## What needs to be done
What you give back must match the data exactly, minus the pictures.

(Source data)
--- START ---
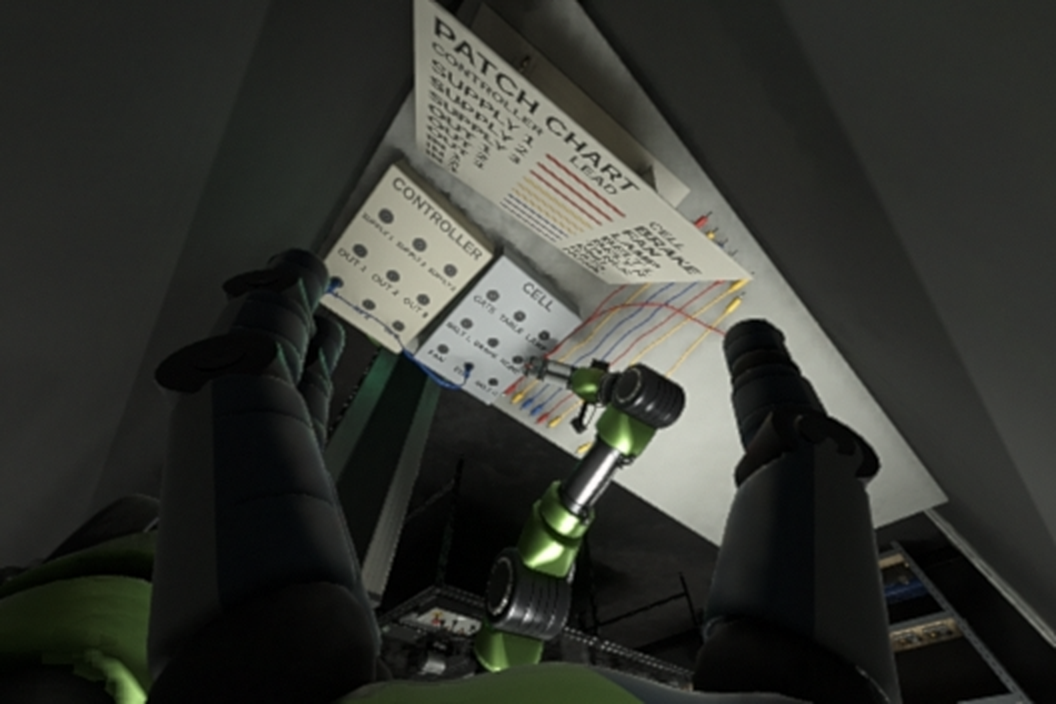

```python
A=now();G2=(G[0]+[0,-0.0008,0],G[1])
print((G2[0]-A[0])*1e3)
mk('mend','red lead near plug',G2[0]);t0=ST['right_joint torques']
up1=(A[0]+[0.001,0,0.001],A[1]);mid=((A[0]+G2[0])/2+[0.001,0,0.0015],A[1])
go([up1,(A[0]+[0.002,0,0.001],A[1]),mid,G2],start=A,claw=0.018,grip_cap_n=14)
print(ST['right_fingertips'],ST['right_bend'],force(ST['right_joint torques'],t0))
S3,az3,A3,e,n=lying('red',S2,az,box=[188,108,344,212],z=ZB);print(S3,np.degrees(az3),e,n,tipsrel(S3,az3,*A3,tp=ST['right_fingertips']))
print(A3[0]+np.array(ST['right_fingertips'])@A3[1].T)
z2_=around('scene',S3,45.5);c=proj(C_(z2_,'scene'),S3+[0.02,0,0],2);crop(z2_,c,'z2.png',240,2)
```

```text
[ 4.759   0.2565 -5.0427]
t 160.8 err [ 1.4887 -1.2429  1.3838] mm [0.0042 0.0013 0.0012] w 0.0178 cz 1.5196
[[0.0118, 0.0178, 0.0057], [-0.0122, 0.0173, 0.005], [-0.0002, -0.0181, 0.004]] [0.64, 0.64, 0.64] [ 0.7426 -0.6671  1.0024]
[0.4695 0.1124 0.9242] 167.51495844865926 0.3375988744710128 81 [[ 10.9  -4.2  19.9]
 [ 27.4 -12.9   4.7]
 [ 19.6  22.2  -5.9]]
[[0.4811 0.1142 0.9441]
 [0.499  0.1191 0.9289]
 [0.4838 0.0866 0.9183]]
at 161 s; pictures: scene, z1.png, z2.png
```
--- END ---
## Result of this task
```python
A=now();G2=(G[0]+[0,-0.0008,0],G[1])
print((G2[0]-A[0])*1e3)
mk('mend','red lead near plug',G2[0]);t0=ST['right_joint torques']
up1=(A[0]+[0.001,0,0.001],A[1]);mid=((A[0]+G2[0])/2+[0.001,0,0.0015],A[1])
go([up1,(A[0]+[0.002,0,0.001],A[1]),mid,G2],start=A,claw=0.018,grip_cap_n=14)
print(ST['right_fingertips'],ST['right_bend'],force(ST['right_joint torques'],t0))
S3,az3,A3,e,n=lying('red',S2,az,box=[188,108,344,212],z=ZB);print(S3,np.degrees(az3),e,n,tipsrel(S3,az3,*A3,tp=ST['right_fingertips']))
print(A3[0]+np.array(ST['right_fingertips'])@A3[1].T)
z2_=around('scene',S3,45.5);c=proj(C_(z2_,'scene'),S3+[0.02,0,0],2);crop(z2_,c,'z2.png',240,2)
```

```text
[ 4.759   0.2565 -5.0427]
t 160.8 err [ 1.4887 -1.2429  1.3838] mm [0.0042 0.0013 0.0012] w 0.0178 cz 1.5196
[[0.0118, 0.0178, 0.0057], [-0.0122, 0.0173, 0.005], [-0.0002, -0.0181, 0.004]] [0.64, 0.64, 0.64] [ 0.7426 -0.6671  1.0024]
[0.4695 0.1124 0.9242] 167.51495844865926 0.3375988744710128 81 [[ 10.9  -4.2  19.9]
 [ 27.4 -12.9   4.7]
 [ 19.6  22.2  -5.9]]
[[0.4811 0.1142 0.9441]
 [0.499  0.1191 0.9289]
 [0.4838 0.0866 0.9183]]
at 161 s; pictures: scene, z1.png, z2.png
```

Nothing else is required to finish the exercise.